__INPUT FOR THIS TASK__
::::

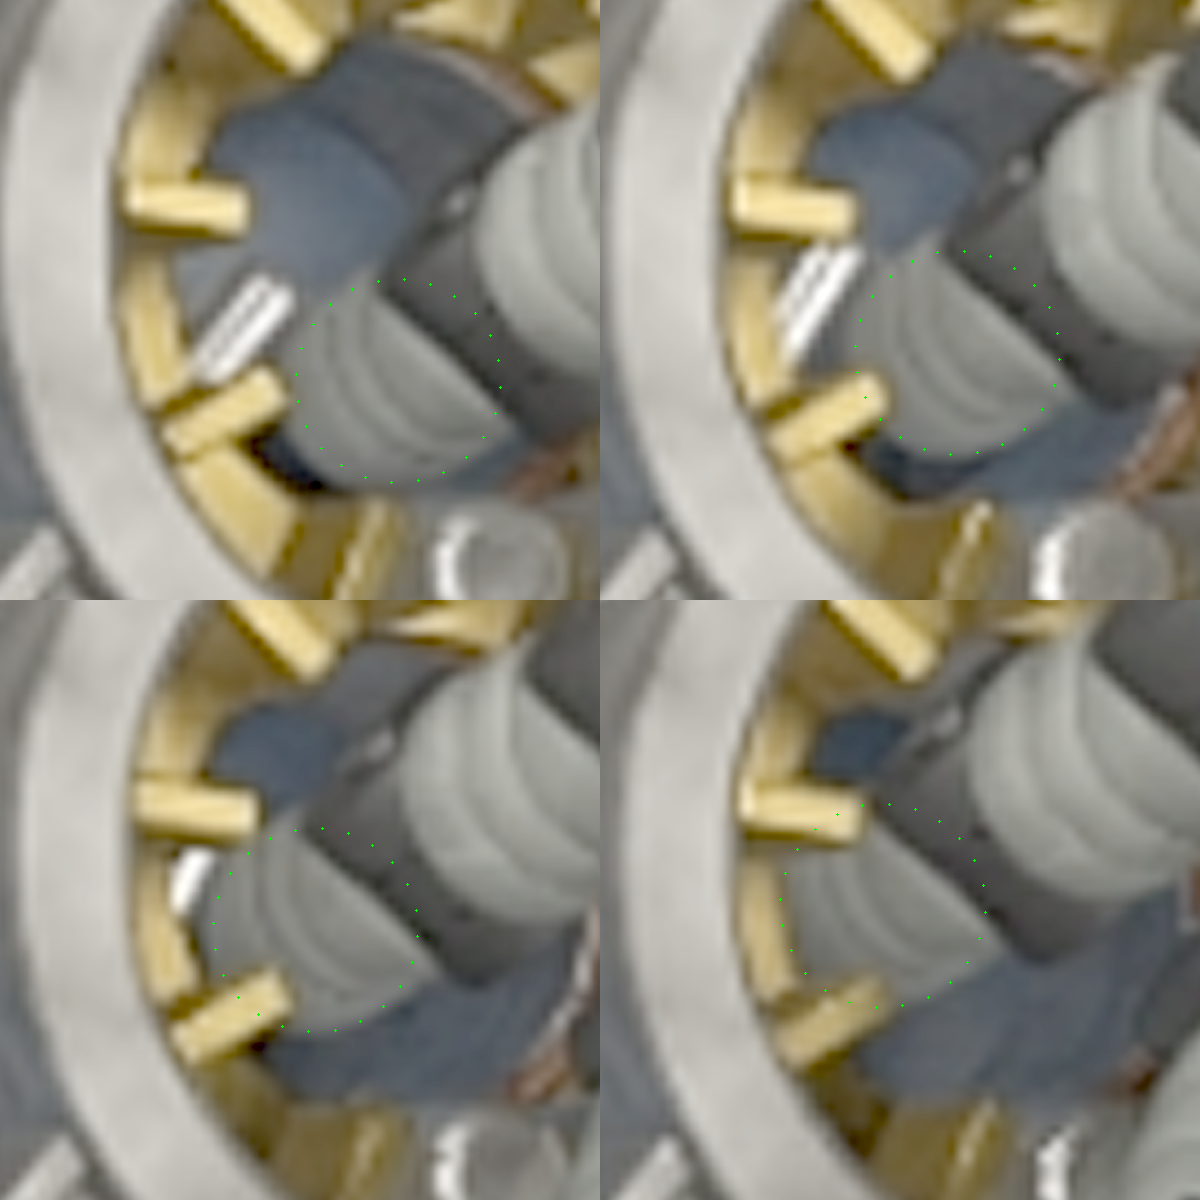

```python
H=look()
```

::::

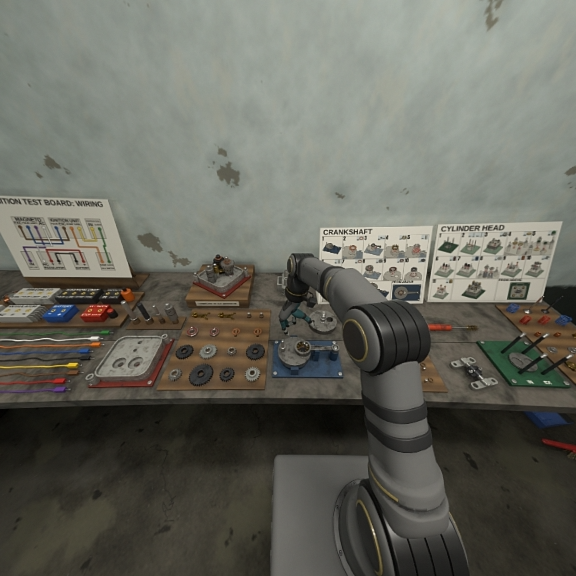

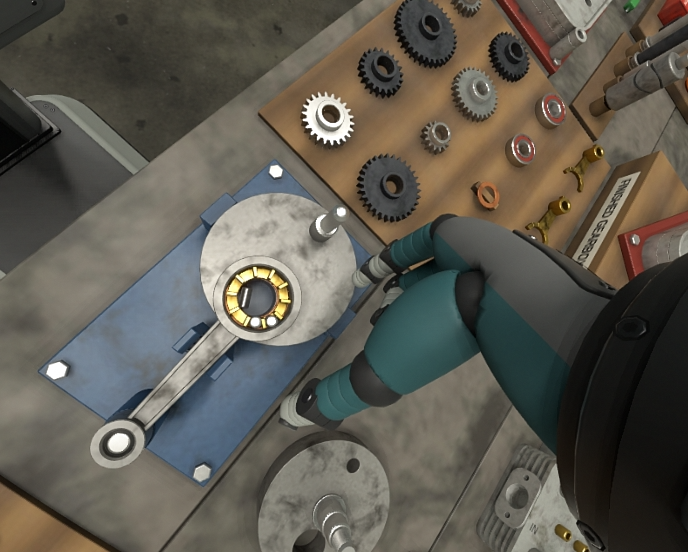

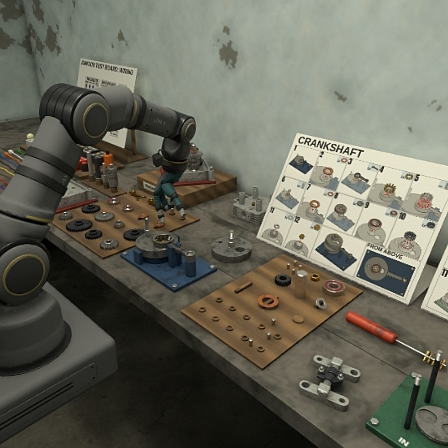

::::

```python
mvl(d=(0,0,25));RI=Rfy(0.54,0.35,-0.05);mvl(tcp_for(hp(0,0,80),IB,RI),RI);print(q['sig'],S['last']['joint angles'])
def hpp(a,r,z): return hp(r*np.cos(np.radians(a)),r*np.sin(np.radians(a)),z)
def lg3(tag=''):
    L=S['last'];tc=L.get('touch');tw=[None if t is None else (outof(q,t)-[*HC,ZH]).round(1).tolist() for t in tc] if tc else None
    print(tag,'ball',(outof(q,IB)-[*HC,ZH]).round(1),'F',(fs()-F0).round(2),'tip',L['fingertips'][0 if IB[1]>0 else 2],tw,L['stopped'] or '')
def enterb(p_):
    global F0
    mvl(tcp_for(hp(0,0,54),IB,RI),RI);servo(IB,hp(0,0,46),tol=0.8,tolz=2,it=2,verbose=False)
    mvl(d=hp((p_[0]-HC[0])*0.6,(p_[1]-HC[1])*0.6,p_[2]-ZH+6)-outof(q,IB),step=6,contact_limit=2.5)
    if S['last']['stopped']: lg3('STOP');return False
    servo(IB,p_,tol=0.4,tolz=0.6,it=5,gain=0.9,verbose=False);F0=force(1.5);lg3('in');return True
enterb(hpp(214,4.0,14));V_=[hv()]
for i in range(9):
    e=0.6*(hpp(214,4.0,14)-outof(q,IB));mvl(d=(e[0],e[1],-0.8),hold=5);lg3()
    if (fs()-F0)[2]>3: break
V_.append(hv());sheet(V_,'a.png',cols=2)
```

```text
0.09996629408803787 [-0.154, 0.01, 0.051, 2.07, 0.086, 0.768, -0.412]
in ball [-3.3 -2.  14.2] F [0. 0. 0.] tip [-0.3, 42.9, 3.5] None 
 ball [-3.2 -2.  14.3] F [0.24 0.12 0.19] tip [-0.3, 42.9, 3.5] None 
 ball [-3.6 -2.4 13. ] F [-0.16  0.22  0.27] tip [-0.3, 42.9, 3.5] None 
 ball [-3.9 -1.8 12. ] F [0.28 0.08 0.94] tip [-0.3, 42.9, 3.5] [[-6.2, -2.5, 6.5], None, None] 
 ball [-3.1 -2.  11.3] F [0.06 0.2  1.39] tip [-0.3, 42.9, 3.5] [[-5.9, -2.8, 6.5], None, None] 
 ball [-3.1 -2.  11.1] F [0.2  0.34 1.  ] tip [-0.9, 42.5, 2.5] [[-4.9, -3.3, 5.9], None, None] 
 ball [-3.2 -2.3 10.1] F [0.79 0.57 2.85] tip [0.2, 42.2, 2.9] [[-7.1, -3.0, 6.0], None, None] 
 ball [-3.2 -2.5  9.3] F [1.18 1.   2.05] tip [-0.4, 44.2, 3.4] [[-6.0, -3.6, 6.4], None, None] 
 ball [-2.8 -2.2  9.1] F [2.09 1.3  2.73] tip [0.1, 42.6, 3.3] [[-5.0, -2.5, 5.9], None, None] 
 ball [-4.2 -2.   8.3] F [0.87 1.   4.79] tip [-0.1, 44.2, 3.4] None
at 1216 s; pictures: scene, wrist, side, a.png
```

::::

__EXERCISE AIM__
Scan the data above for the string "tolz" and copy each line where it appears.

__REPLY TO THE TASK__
    mvl(tcp_for(hp(0,0,54),IB,RI),RI);servo(IB,hp(0,0,46),tol=0.8,tolz=2,it=2,verbose=False)
    servo(IB,p_,tol=0.4,tolz=0.6,it=5,gain=0.9,verbose=False);F0=force(1.5);lg3('in');return True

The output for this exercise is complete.